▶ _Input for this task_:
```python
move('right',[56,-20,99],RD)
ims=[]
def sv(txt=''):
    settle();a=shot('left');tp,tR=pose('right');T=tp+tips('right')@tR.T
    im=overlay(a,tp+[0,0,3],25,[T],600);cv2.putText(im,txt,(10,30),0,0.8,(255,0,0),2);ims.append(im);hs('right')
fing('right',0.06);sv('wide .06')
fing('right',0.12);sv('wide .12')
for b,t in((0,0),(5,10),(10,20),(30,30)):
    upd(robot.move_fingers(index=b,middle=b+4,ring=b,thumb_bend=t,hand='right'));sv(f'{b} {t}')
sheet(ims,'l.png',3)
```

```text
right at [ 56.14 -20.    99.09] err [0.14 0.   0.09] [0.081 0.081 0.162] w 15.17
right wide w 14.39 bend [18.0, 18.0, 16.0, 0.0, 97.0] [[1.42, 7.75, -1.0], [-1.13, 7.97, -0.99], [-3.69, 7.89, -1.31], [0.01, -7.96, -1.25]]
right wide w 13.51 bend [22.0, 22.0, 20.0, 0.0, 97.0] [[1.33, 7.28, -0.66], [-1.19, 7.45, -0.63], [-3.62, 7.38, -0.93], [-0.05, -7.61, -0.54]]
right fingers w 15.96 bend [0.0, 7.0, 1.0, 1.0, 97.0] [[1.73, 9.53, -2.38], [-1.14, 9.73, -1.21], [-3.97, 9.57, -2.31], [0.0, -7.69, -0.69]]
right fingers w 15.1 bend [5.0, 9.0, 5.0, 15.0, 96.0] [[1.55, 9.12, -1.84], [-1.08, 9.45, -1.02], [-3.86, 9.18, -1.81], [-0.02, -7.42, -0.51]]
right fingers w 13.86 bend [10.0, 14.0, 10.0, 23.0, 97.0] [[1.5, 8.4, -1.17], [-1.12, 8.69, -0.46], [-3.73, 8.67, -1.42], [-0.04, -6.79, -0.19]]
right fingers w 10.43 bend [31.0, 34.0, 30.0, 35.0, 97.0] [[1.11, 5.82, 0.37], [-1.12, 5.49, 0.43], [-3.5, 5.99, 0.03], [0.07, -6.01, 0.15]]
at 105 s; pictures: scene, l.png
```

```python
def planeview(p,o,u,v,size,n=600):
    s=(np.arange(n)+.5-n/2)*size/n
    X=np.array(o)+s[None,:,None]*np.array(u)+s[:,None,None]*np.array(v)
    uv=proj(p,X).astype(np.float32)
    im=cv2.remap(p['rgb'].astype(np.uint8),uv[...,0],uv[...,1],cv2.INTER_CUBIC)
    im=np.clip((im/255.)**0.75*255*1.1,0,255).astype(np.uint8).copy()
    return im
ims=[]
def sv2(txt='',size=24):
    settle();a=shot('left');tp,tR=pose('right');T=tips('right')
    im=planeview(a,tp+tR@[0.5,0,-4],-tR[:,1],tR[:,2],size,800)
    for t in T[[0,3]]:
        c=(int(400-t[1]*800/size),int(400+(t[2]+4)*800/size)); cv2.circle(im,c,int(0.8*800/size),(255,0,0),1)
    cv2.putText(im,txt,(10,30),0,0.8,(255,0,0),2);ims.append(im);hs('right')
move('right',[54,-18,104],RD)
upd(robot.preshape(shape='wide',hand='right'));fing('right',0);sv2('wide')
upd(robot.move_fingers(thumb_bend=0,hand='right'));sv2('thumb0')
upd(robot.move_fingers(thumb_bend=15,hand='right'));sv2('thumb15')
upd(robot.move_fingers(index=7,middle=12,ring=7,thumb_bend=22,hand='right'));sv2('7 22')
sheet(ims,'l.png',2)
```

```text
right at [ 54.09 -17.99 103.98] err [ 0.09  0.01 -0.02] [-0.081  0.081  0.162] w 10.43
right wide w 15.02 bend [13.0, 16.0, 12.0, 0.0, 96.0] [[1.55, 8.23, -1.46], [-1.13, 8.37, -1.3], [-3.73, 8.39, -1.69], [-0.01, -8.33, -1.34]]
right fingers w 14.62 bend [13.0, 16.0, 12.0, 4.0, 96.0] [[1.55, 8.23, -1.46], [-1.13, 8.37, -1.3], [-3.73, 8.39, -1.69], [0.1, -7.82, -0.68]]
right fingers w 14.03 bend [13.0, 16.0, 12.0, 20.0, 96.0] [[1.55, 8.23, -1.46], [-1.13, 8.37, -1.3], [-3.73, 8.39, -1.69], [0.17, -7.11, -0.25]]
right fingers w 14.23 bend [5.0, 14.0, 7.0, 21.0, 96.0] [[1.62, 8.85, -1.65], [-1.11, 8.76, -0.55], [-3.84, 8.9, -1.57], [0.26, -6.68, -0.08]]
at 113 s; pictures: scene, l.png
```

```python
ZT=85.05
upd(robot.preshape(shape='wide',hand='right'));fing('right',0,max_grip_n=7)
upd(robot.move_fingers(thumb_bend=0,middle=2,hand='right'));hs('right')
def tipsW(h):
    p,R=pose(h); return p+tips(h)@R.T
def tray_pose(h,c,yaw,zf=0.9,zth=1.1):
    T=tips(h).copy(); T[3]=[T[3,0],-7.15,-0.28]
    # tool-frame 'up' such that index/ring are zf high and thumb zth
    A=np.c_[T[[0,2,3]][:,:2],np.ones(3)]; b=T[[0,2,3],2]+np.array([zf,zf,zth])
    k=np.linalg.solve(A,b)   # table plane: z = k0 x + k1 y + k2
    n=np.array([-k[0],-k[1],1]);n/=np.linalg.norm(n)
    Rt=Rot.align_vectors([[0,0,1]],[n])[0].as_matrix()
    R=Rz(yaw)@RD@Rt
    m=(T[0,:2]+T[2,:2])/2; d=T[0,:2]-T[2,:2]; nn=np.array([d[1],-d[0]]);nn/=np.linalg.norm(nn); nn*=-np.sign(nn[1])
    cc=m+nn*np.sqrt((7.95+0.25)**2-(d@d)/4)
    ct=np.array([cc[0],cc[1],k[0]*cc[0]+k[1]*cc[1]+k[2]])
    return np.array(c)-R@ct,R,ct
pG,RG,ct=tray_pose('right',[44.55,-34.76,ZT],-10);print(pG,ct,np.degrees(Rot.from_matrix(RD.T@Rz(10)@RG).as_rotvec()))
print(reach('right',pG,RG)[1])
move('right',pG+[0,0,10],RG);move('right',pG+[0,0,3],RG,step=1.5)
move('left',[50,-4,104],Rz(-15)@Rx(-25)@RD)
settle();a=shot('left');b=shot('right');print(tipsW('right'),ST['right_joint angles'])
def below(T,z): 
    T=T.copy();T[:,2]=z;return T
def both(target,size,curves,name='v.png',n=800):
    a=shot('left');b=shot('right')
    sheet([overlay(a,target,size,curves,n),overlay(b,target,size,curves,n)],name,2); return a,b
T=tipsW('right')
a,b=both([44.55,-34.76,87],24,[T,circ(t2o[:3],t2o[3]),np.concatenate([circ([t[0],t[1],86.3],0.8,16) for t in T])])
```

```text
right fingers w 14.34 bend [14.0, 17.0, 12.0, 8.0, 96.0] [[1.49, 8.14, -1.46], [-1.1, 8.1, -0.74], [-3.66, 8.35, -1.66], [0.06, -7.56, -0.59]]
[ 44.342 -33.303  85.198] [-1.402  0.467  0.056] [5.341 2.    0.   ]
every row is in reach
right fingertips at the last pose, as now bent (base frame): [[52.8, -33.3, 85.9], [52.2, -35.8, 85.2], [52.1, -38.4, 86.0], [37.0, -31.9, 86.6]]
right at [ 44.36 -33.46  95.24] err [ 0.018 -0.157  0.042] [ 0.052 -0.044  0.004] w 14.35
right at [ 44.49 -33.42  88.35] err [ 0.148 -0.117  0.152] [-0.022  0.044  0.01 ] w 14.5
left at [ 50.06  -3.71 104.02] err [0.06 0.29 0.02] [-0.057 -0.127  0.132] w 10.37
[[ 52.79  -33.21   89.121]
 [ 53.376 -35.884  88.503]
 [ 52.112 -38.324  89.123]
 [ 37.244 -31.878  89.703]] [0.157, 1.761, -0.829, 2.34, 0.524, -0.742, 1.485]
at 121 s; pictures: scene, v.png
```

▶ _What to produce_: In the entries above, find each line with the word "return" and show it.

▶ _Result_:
    return im
    p,R=pose(h); return p+tips(h)@R.T
    return np.array(c)-R@ct,R,ct
    T=T.copy();T[:,2]=z;return T
    sheet([overlay(a,target,size,curves,n),overlay(b,target,size,curves,n)],name,2); return a,b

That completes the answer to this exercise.